No matter the activity, always be sure to balance encouraging them with not pushing them or making them feel guilty if they can’t or don’t want to do something.
6. Get others involved.
Quick caveat: As fun as it can be to surprise someone, make sure that your loved one has given their full support. They may want to keep their diagnosis private, or they may not want the extra attention.

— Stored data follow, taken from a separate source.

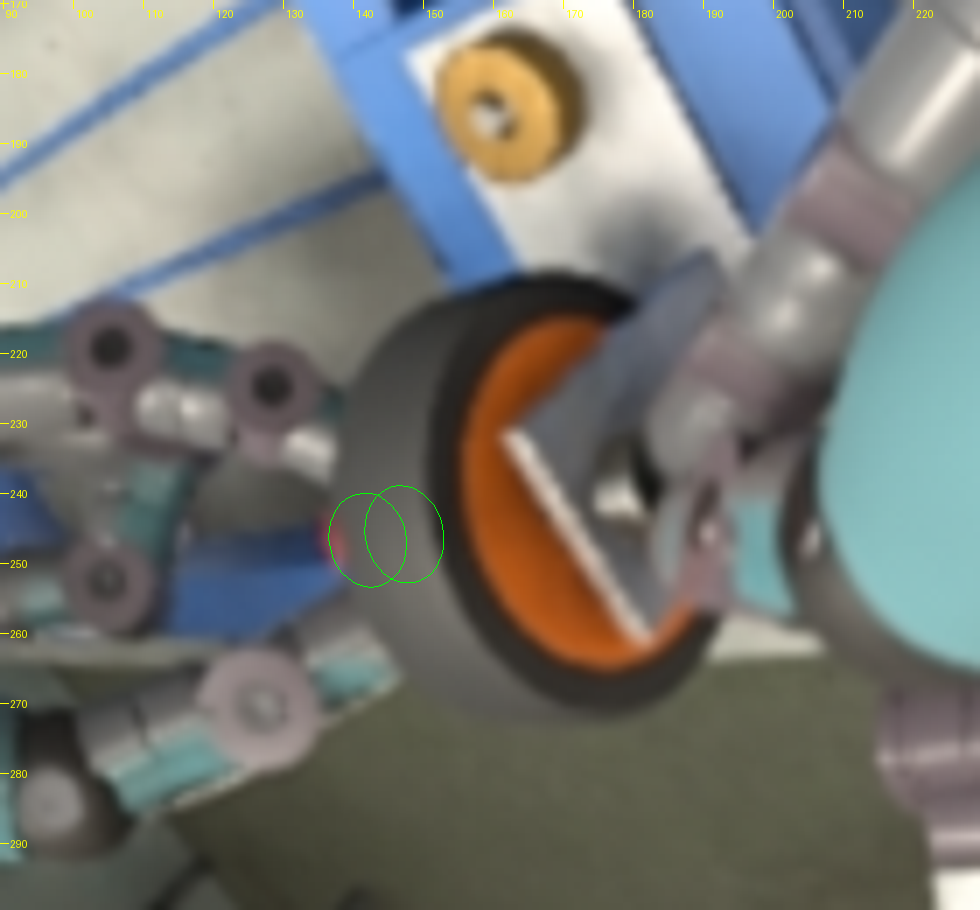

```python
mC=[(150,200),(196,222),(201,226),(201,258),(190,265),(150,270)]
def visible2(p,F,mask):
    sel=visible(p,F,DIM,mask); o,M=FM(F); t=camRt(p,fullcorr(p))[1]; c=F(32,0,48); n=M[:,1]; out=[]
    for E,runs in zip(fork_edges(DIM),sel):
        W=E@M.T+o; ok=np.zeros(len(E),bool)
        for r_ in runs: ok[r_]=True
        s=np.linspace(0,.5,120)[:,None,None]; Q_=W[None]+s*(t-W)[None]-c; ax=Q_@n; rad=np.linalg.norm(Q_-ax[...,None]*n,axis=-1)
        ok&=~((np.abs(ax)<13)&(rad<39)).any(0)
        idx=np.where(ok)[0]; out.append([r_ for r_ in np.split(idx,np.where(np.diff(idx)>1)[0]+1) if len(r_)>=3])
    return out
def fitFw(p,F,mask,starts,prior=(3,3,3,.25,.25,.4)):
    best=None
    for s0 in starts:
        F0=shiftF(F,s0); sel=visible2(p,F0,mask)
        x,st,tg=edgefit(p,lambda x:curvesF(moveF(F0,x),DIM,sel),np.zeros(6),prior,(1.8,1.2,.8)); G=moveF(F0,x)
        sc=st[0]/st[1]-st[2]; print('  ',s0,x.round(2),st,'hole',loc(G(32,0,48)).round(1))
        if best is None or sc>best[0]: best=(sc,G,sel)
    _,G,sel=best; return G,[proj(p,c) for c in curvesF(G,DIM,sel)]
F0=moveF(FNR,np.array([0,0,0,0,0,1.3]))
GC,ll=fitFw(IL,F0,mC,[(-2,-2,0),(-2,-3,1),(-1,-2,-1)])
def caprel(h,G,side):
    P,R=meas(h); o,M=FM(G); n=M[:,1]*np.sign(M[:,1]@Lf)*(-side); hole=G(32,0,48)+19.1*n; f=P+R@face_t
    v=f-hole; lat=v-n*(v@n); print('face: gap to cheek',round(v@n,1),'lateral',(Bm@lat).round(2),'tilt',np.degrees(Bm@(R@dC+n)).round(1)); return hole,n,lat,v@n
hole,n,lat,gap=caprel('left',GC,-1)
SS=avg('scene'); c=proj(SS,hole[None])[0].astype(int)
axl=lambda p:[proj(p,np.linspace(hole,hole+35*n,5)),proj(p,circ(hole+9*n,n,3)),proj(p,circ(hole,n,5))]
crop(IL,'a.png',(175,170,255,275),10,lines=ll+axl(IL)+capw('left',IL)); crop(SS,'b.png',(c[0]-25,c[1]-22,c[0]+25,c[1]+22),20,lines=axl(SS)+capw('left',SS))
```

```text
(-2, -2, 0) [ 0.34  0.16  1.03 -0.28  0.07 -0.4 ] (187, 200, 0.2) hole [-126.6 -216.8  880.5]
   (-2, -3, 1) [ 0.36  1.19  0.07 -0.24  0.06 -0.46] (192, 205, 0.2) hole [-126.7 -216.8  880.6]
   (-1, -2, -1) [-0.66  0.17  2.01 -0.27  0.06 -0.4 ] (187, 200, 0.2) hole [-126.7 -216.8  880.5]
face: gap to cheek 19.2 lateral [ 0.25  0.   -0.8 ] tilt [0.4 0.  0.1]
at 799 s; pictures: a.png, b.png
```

There are plenty of creative ways to get others involved once you have your loved one’s blessing, and they range from being as simple as having people send cards or organizing a race to raise money for treatment. Look around online and in support groups on social media, and you will see many ways in which communities have rallied behind the people they love.
Make sure your loved one knows that they don’t just have you — they have a whole community behind them.
7. Don’t forget about caregivers — and that includes yourself.
Caring for a loved one with cancer can become a full-time job, and caregivers often neglect their own mental and physical health during that time. But when it comes to caregiving, it’s a “you can’t care for someone else if you don’t care for yourself, first” situation. Practicing self-care and concentrating on your own health doesn’t just keep your health in check — it also benefits the person you’re caring for.
If you aren’t the primary caregiver, some ways you can help your loved one’s caregiver focus on their own needs and decrease their stress include:
- Plan for a long visit rather than a quick drop-in so that their caregiver gets more time off for their own care.
- If you’re bringing over food, remember to pick up some for the caregiver, too.
- When coming over, bring your own snacks so that you don’t impose on the caregiver.
- Offer to run errands for the caregiver that they can’t do while caring for your loved one.
- Give emotional support and show your appreciation.
- Remind them of the importance of self-care if they express feeling guilty about taking time for themselves.
Watching someone you love go through cancer treatment can take a toll on your health and well-being. If you’re struggling, remember that you can always reach out to a behavioral health specialist like a therapist or counselor. When your needs are met — whether you’re a caregiver, family member, or friend — you will be better equipped to give your loved one the care they need.